Norfolk Naval Station had an extensive system which reached most of the piers and contained a small yard. The former Virginian Railroad had their main coal offloading facility and yard where the current Navy Exchange, Dental and Medical Clinics now stand. A line also reached out to the former Naval Air Station. Ships received most of their supplies and equipment via rail. However, this was being used less and less from the 60's onward and was mostly just rusting by the early '80's. The tracks, some of which were in the streets and ran down the piers, were pulled up or paved over in the mid-90's in spite of a proposal to use them to connect with proposed light rail service to Virginia Beach and downtown Norfolk (sailors commute too). A freight station remains near ADM Taussig BLVD with an ex-Southern caboose on a stretch of track next to it (as of ca 2000). Two small GE switchers in faded yellow paint rested outside the fence next to a grain elevator. An ALCO diesel with either CC or A1A trucks once sat derelect for years near the carrier piers. The slanted cab sides were evidence that it was built for use in Europe. The piers were constructed of concrete and were open. Only the Supply Piers (3 and 4) had buildings somewhat like the Walther's pier structure but less ornate.

NWS Yorktown ceased using trains for weapons transport in the late '90's. Now each weapon is brought out on a flat bed truck vice several of them on a string of 50' flatcars. Most of the view of the weapons station from the York River is obscured by a healthy forest. The pier is L shaped to keep the ships far out in the river for obvious reasons. Some covered barges may also be moored to the pier.

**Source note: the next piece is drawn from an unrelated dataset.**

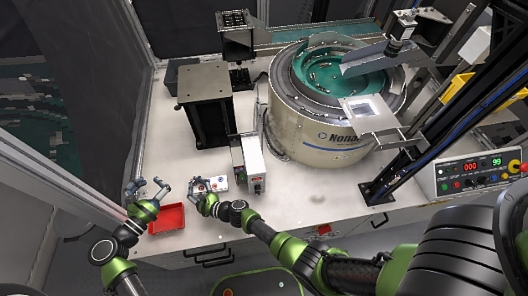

The shipyard in 2000 still had an extensive rail network, but was seldom used. The rail network reached all of the piers and surrounded the dry docks. One of the more interesting track arrangements was where the tracks for the large traveling cranes crossed the railroad tracks. Most of the rail movements in the '90's were to position flat cars, boxcars or tank cars for various purposes (carry heavy equipment and tools and offload fuel or other chemicals). They would generally stay put for months while a ship was being overhauled. No equipment was fit for interchange and stayed on the shipyard property. Navy railroad equipment is normally painted gray similar in color to the ships. Some tank cars were black. Flat cars were '50' as I recollect and boxcars and tank cars were 40' and all were built in the 1940's and '50's. Some box cars had the roof walks removed. Some tank cars had the little scaffold surrounding their single domes. Reporting marks were USN and the cars did not carry Navy insignia or the name of the base they were assigned to. Motive power were GE center cab switchers painted yellow (the Bachmann 44 tonner would be a good stand-in although I think the locomotives in use at the shipyard were 60 ton). The Walthers Front Street Warehouse is a good stand-in for the buildings on the shipyard many of which were built in the decades following the Civil War. Newer buildings tend to be on the fringe near the fence line.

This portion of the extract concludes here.